Worth of secondary data compared to piezometric data for the probabilistic assessment of radionuclide migration

Abstract

A common approach for the performance assessment of radionuclide migration from a nuclear waste repository is by means of Monte-Carlo techniques. Multiple realizations of the parameters controlling radionuclide transport are generated and each one of these realizations is used in a numerical model to provide a transport prediction. The statistical analysis of all transport predictions is then used in performance assessment. In order to reduce the uncertainty on the predictions is necessary to incorporate as much information as possible in the generation of the parameter fields.
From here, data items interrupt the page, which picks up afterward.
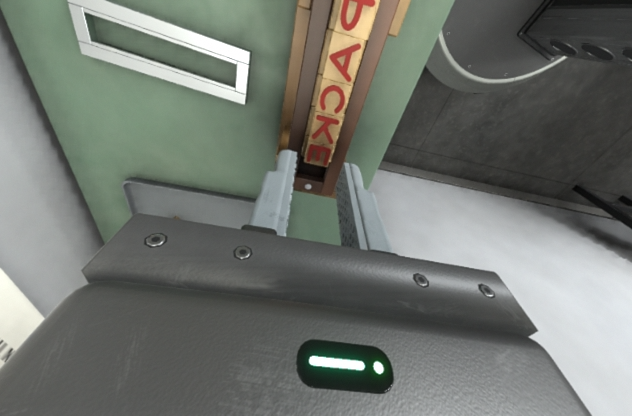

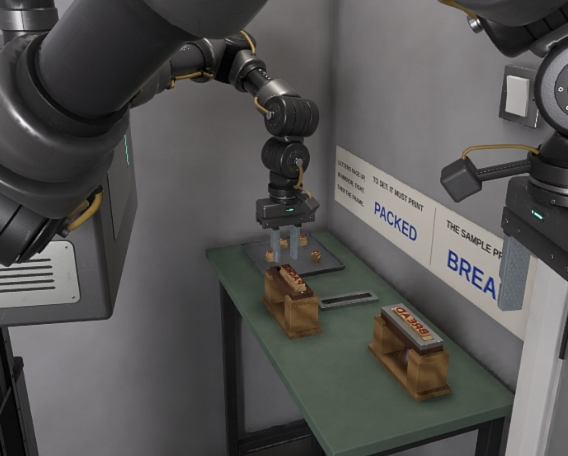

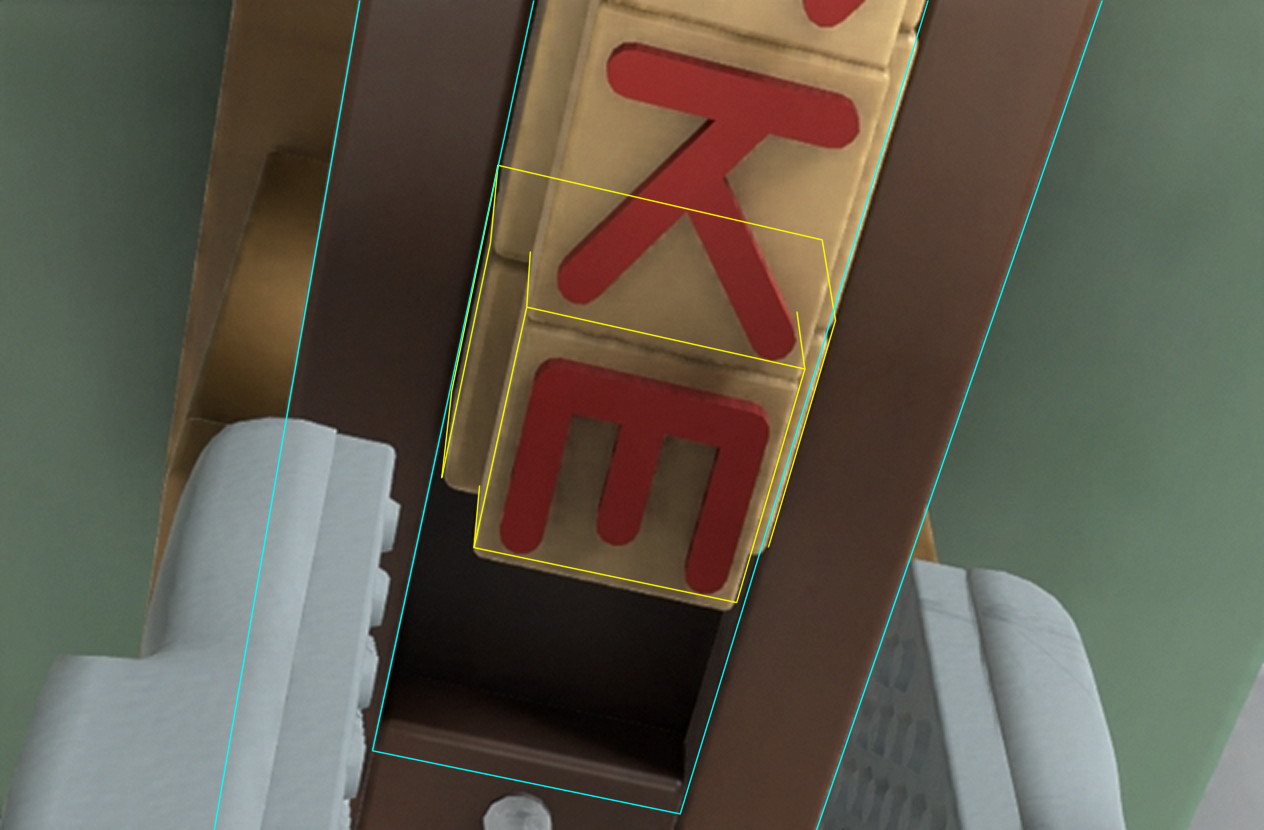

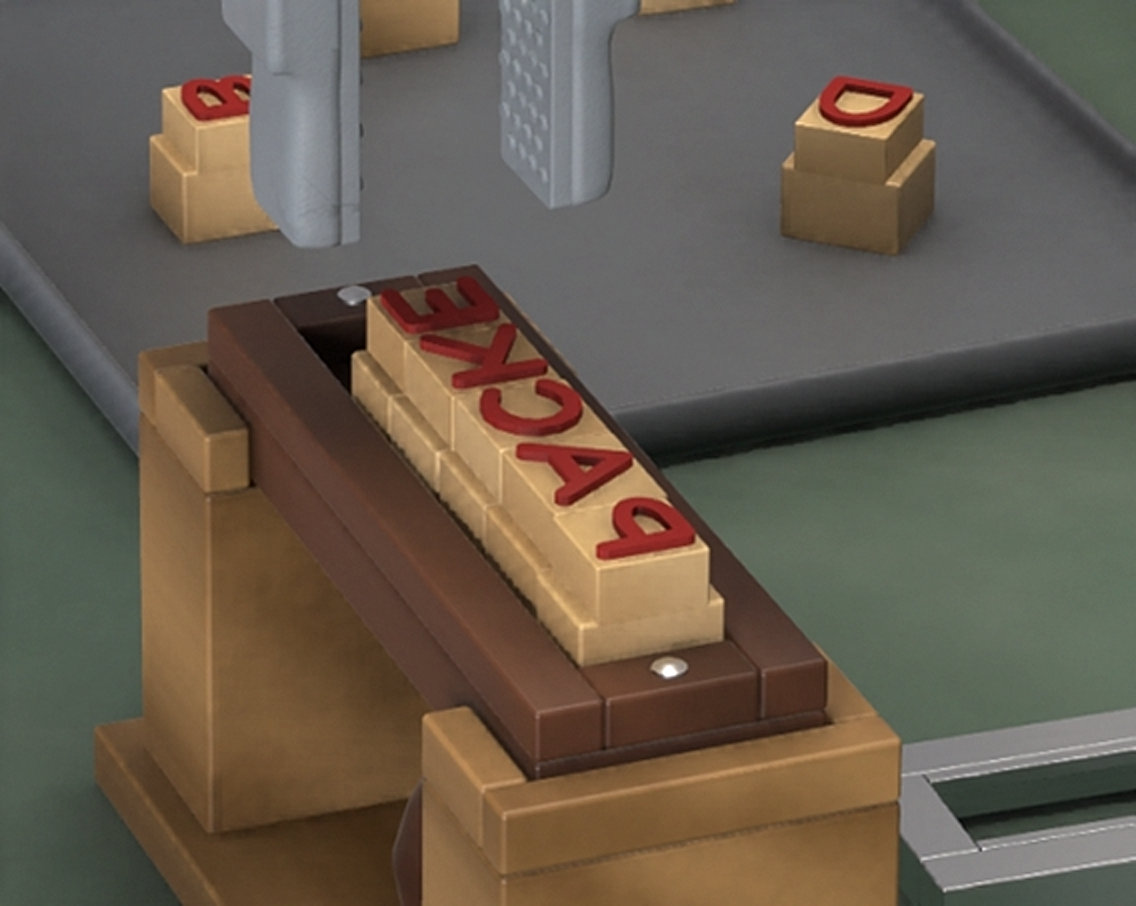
In this regard, this paper focuses in the impact that conditioning the transmissivity fields to geophysical data and/or piezometric head data has on convective transport predictions in a two-dimensional heterogeneous formation. The Walker Lake data based is used to produce a heterogeneous log-transmissivity field with distinct non-Gaussian characteristics and a secondary variable that represents some geophysical attribute. In addition, the piezometric head field resulting from the steady-state solution of the groundwater flow equation is computed. These three reference fields are sampled to mimic a sampling campaign. Then, a series of Monte-Carlo exercises using different combinations of sampled data shows the relative worth of secondary data with respect to piezometric head data for transport predictions. The analysis shows that secondary data allows to reproduce the main spatial patterns of the reference transmissivity field and improves the mass transport predictions with respect to the case in which only transmissivity data is used. However, a few piezometric head measurements could be equally effective for the characterization of transport predictions.